А если мы посмотрим на другой цикл времен года Альфонса Мухи, то в нем как раз они легко соотносятся и с фазами дня, и с этапами человеческой жизни. Весна задумчива, как задумчива мечтательная юность, из смуты ощущений похищающая сокровище все более ярких и теплых мгновений. Лето купается в подсолнухах, в этой тяжести еще цветущих плодов, заставляющих присесть, легким облокачиванием снимая тяжесть вызревания. Осень, несущая плоды в грациозном танце, показывает, что держит голову только этим летящим напряжением танца, а так бы склонила ее в вечернем полусне. Зима зябнет или сидит склоненной, как будто ребенок, испуганный и жаждущий тепла. Те же мотивы мы видим и в его изображении четырех времен суток, с тем отличием, что утро соответствует весне, врывающейся первым полнокровием в стихию жизни, а ночью сидящей под холодными кипарисами, одетыми лишь лунным светом, и приходится входить в зиму давно отошедшей и давно забывшей про себя жизни, вроде младенческого сна Тициана, но только в старости. Грубо в этом можно увидеть «впадание в детство», но на самом деле это просто переживание собственной забытости без отчаяния, потому что полнота дней человеческой жизни еще не исполнилась.

А. Муха. Цикл «Времена года». 1897 г. Частная коллекция

Лирический герой М. Ерёмина говорит от лица персонажа, для которого зима оказывается временем не только чуткости, но и забвения. Такой герой мечтает о забвении, но это забвение должно быть перенесено из зимы в летний зной, чтобы «не вспоминать» там о зиме. Поэтому он возвращается от понимания зимы как детства или дряхлости в модерне, как бы ночи или холода, вдруг пронизавшего все тело, к чувству зимы как спокойного вечера, когда уже можно не сетовать, но радоваться собственной чуткости.

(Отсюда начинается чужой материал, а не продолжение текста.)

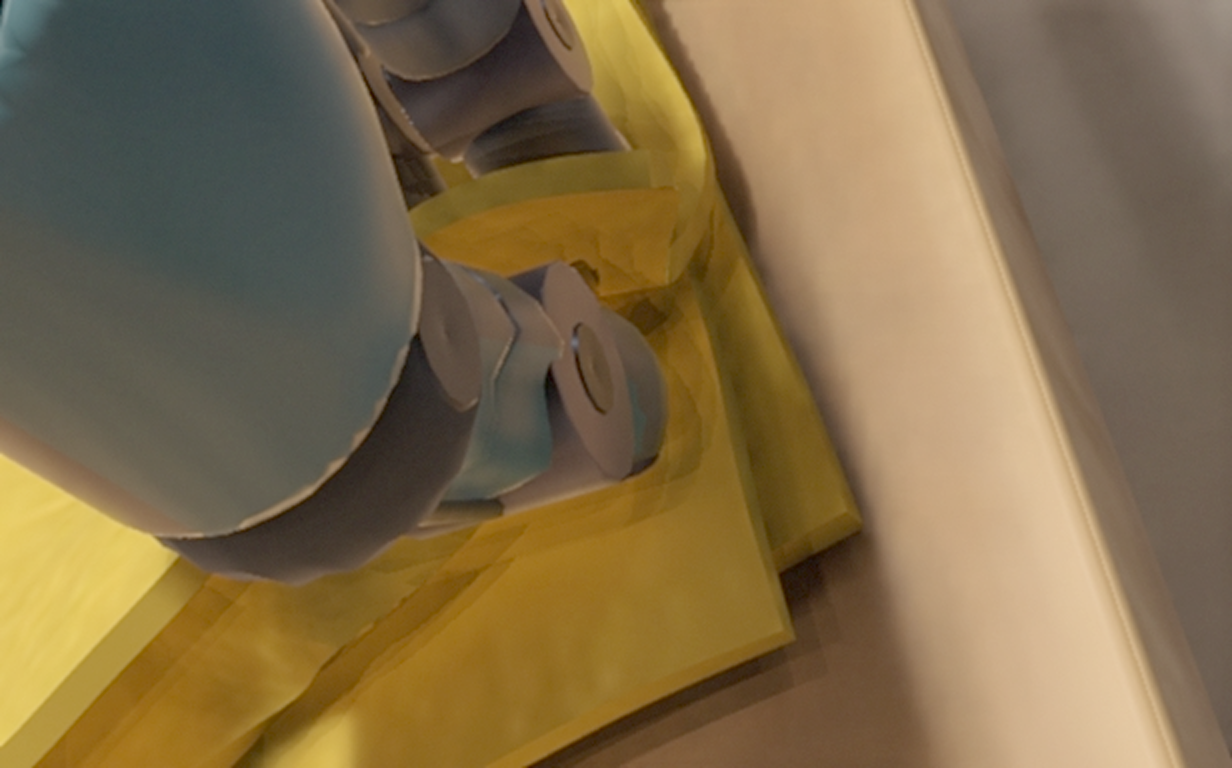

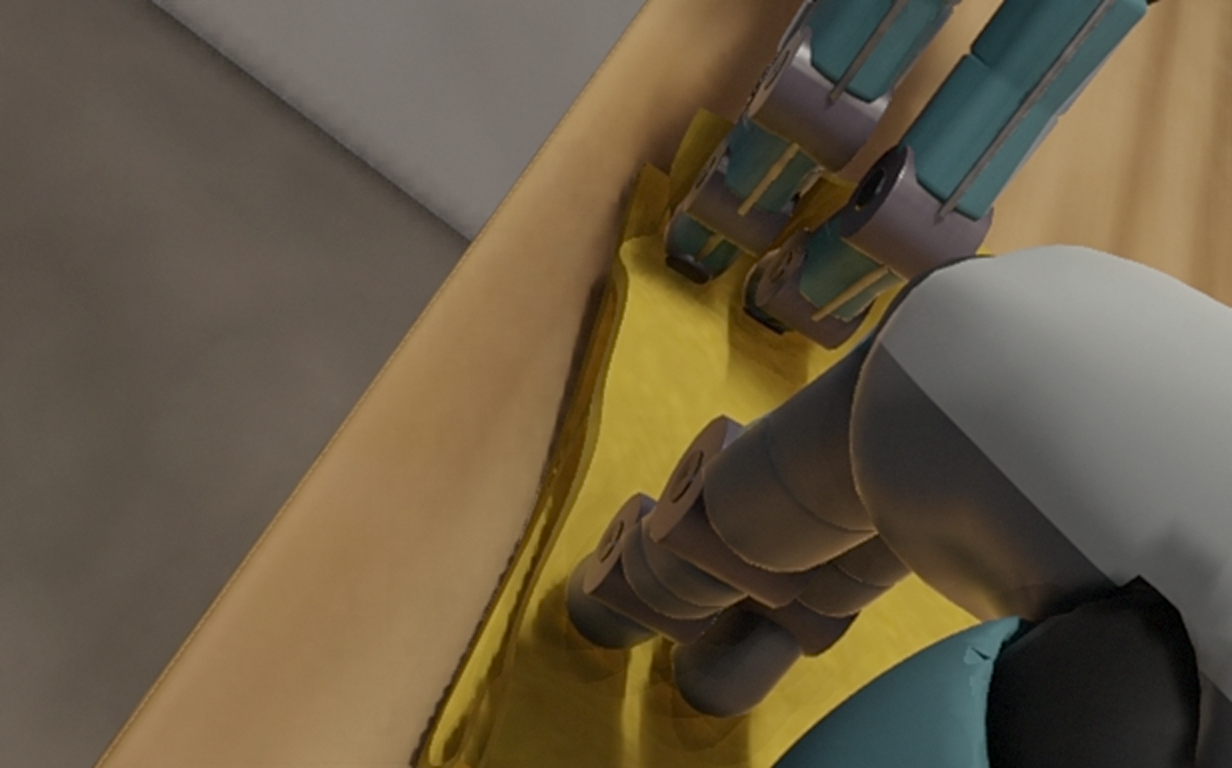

А. Муха. Цикл «Времена суток». 1898 г. Музей Альфонса Мухи, Прага

Столь великой чуткостью обладает музыка, которая в смешении звуков позволяет пережить смешение соков, в старой культуре связываемое с дряхлостью; те прорванные границы в телесной оболочке и смешанные соки, обостряющие старческую чувственность. Далее вдруг оказывается, что осенью весна вспоминается не как только начало жизни, нежный возраст «полутонов», смутных чувств юности, но и как младенчество, когда все мирно спят и ожидают вхождения в само время собственного возраста.

В отличие от культа уникального младенца, единственного и любимого, в новое время, в старой культуре младенцы толпятся у входа в большую жизнь, вместе дыша воздухом мирного покоя, когда «на земле мир и в людях доброй воли». Из цветастой, танцующей осени Мухи Еремин заглядывает в ренессансную весну ожидания, иначе говоря, перехода к мирной жизни. В битве ничего не ждут, действуют, а если чего ждут, то только мира.